A spokesman for the Department of Health and Human Services, which runs the nation's new healthcare website, did not immediately respond to a request to for more information.

One key problem facing Healthcare.gov is that security wasn’t built into the site from the very beginning, he said -- an opinion shared by both Kennedy and Fred Chang, the distinguished chair in cyber security at Southern Methodist University.

“There’s not a lot of security built into the site, at least that’s what we can see from a 10,000 foot view,” Kennedy told the committee. And although the site doesn’t house medical records, it integrates deeply with other sites, includes ecommerce information, and houses a vast array of data that presents a very salient target.

“It’s not only social security numbers … it’s one of the largest collections of personal data, social security and everything else, that we’ve ever seen,” Kennedy said.

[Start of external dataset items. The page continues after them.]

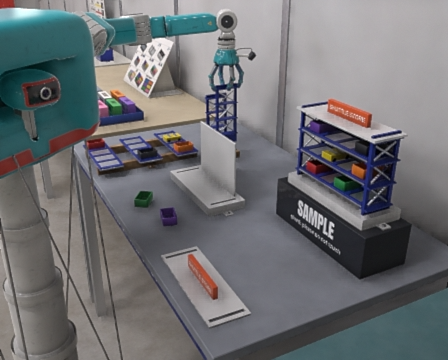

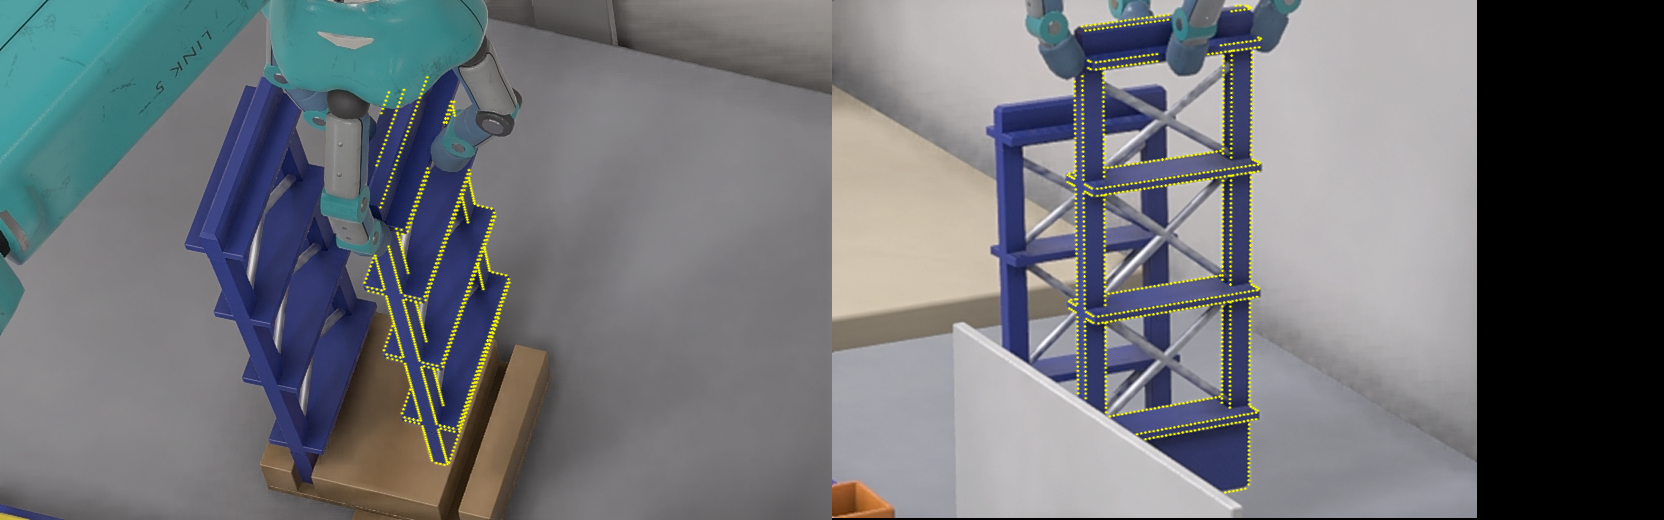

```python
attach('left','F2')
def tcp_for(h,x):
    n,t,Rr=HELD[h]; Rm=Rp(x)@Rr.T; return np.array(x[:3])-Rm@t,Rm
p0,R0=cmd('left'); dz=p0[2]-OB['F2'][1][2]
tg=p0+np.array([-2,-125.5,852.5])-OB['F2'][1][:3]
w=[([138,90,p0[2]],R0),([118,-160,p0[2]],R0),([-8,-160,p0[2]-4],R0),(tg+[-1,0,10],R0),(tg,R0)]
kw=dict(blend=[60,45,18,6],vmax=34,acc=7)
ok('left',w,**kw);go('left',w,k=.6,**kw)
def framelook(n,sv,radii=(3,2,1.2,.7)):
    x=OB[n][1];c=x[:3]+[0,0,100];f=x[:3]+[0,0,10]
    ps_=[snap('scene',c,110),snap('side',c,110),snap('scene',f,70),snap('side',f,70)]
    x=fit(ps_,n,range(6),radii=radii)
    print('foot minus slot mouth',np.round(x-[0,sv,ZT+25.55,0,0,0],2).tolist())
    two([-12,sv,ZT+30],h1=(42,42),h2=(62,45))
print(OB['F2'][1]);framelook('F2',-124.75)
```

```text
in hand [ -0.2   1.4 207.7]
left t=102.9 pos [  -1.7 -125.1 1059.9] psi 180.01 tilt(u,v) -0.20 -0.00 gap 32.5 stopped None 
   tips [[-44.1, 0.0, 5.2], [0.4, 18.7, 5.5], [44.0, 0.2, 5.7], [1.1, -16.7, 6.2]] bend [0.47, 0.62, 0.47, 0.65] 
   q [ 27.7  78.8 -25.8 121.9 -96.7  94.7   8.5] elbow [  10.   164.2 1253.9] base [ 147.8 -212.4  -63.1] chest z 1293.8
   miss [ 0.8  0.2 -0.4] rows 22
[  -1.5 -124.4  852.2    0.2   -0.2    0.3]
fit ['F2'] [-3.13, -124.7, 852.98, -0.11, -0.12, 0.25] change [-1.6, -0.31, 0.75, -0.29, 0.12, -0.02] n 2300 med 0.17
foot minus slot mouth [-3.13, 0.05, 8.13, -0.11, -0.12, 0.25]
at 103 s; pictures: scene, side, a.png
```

Some members of the panel expressed surprise at the harsh words, noting that, among other things, people enter social security numbers all over the web. Congresswoman Eddie Johnson, D.-Texas, a member of the committee, noted too the ready availability of medical records in the past.

“Why is there such an outcry in this court when medical records have been so available [in the past],” she asked. “Is the healthcare industry lagging in these security measures?”

That’s exactly the case, said Avi Rubin, technical director of Johns Hopkins University's Information Security Institute. The healthcare industry is indeed woefully behind.

“It’s actually the most far behind in terms of security … there are even things in the operating room that surprise me. I think the healthcare it industry needs to learn a lot from some of the other industries to bring its security up to par,” Rubin said.

Rubin called for a security review of the site, but stopped short of calling for a complete tear down and rebuild of the healthcare.gov site. Others were less cautious.

“You can bolt a metal door on to make a house better, but if the foundation is bad…” Kennedy said.

All four cyber security experts unanimously concurred that, given the security issues, Americans should not use the site at present.